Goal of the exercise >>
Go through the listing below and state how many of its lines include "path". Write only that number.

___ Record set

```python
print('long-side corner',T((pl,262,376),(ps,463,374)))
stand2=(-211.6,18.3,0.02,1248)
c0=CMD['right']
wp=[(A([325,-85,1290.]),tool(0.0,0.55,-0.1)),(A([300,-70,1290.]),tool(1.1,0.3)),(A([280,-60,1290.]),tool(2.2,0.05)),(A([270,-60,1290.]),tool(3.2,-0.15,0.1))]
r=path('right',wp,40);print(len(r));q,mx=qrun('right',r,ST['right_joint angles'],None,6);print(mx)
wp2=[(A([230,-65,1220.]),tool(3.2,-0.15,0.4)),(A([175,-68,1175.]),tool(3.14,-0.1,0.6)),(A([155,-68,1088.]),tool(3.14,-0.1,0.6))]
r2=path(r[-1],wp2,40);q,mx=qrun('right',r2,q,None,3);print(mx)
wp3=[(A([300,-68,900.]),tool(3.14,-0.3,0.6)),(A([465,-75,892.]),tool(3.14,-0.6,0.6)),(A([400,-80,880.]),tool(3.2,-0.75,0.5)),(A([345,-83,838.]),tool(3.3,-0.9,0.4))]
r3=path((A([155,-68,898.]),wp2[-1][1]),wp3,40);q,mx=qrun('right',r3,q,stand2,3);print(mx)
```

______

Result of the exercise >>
3